Nasa, USF Eye Coastal Water Quality
Armed with data from two NASA satellites, researchers have invented a way to map the fleeting changes in coastal water quality from space – something that has long evaded researchers and coastal managers relying only on ground-based measurements.
Using data from instruments aboard NASA satellites, Zhiqiang Chen and colleagues at the University of South Florida in St. Petersburg found that they can monitor water quality almost daily, rather than monthly. Such information has direct application for resource managers devising restoration plans for coastal water ecosystems and federal and state regulators in charge of defining water quality standards.
To determine water clarity in Tampa Bay, the team looked at more than eight years of imagery from GeoEYE’s Sea-viewing Wide Field-of-View Sensor (SeaWiFS) instrument, whose data is analyzed, processed, and distributed by NASA for research. The images give a measure of how much light is reflected by the water, which is then refined to determine water clarity. Concurrently, data from NASA’s Moderate Resolution Imaging Spectroradiometer (MODIS) instrument onboard the Aqua satellite was compared with measurements of turbidity gathered on the ground and then applied to each whole image to make the maps.
When compared with results from independent field measurements, collected with the help from the U.S. Geological Survey, the researchers found that the satellites offered an accurate measure of water quality in the bay. The method can be applied to coastal waters worldwide with little change in methods, according to Frank Muller-Karger, a study co-author working at the University of South Florida.

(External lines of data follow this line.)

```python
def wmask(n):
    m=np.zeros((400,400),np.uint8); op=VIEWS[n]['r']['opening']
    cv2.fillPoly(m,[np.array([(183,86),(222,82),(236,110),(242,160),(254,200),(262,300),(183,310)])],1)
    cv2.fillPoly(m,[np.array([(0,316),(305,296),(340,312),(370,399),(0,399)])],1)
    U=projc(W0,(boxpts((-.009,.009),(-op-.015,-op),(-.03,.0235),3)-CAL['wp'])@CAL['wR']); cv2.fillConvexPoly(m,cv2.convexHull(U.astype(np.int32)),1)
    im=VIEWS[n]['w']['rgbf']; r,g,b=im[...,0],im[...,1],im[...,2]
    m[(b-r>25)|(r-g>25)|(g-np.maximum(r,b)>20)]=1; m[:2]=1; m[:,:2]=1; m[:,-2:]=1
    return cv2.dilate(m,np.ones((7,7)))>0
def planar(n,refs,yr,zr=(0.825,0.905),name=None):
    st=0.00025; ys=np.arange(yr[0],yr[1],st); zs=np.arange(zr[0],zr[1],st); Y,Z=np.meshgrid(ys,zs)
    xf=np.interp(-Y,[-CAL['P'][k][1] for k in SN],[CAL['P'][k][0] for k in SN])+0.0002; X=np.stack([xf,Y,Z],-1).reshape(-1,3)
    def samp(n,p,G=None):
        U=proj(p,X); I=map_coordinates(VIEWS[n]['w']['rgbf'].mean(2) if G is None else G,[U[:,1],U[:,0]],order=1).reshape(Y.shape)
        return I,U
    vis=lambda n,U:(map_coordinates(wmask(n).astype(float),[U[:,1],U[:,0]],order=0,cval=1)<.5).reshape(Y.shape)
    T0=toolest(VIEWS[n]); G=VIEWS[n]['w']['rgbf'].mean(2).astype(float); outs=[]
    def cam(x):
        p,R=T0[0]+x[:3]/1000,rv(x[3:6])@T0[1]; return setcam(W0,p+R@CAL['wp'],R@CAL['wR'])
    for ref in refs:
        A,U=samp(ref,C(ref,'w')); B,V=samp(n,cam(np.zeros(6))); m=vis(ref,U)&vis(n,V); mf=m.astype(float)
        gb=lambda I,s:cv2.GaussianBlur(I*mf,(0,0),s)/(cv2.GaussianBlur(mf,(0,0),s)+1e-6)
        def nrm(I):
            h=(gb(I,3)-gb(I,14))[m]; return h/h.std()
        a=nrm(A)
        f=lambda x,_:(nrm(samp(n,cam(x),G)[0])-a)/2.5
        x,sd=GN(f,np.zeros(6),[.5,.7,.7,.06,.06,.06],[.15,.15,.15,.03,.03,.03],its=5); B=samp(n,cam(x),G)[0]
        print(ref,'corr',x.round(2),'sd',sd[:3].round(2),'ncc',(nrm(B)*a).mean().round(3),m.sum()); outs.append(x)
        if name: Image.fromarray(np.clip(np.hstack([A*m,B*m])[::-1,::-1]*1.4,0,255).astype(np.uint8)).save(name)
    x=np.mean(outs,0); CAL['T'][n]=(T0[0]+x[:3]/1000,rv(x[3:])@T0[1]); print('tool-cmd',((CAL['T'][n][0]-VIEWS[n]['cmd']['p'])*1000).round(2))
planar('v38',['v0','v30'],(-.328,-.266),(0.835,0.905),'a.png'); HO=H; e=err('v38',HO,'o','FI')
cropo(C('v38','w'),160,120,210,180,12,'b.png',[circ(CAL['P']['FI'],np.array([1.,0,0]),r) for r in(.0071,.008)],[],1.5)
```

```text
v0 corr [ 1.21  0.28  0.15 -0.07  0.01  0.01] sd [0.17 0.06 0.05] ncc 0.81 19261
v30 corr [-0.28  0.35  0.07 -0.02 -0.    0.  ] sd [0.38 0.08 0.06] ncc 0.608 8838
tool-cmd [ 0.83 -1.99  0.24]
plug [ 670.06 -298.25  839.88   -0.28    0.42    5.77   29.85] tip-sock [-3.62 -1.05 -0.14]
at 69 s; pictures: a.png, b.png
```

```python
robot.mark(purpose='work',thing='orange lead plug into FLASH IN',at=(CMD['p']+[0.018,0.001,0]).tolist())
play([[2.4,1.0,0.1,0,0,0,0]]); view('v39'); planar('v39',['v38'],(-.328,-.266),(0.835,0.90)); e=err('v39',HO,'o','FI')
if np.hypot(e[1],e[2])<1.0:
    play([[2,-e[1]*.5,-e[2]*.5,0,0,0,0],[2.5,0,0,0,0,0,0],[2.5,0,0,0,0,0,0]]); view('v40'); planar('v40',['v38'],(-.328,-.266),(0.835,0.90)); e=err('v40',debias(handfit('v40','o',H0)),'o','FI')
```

The team’s findings will aid in the effort to tease out factors that drive changes in coastal water quality. For example, sediments entering the water as a result of coastal development or pollution can cause changes in water turbidity – a measure of the amount of particles suspended in the water. Sediments suspended from the bottom by strong winds or tides may also cause such changes. Knowing where the sediments come from is critical to managers because turbidity cuts off light to the bottom, thwarting the natural growth of seagrasses.
“If we can track the source of turbidity, we can better understand why turbidity is changing. And if the source is human related, we can try to manage that human activity,” says Muller-Karger, who has since moved to the University of Massachusetts.
Satellites previously have observed turbidity in the open ocean by monitoring how much light is reflected and absorbed by the water. The technique has not been of much success in observing turbidity along the coast because shallow coastal waters and Earth’s atmosphere serve up complicated optical properties. Advances in satellite sensors, combined with developments in how the data are analyzed, now make it possible to monitor turbidity of coastal waters via satellite.
The traditional methods of monitoring coastal water quality require scientists to use boats to gather water samples, typically on a monthly basis because of the high costs of these surveys. The method is sufficient to capture episodic events affecting water quality, such as the seasonal freshwater runoff. Chen and colleagues suspected, however, that the monthly measurements were not capturing fast changes in factors that affect water quality, such as winds, tides and human influences including pollution and runoff.
The team set out to see if satellites could accurately measure two key indicators of water quality - turbidity and water clarity – in Tampa Bay, Fla. An analysis of turbidity takes into account water clarity, a measure of how much light can penetrate into deep water. Satellites, with their wide coverage and multiple passes per week, provided a solution to frequent looks and measuring an entire estuary within seconds.
Frequent measurements from space could resolve questions about the specific timing and nature of events that lead to decreases in water quality. Chen thinks the new tools will help people understand how coastal systems change over time, which will provide important information for managing the health of coastal waters. “It’s important to look at baseline conditions and see how they change with the seasons and over the years, and whether that change is due to development, coastal erosion, the extraction and dumping of sediments, or digging a channel,” Muller-Karger said.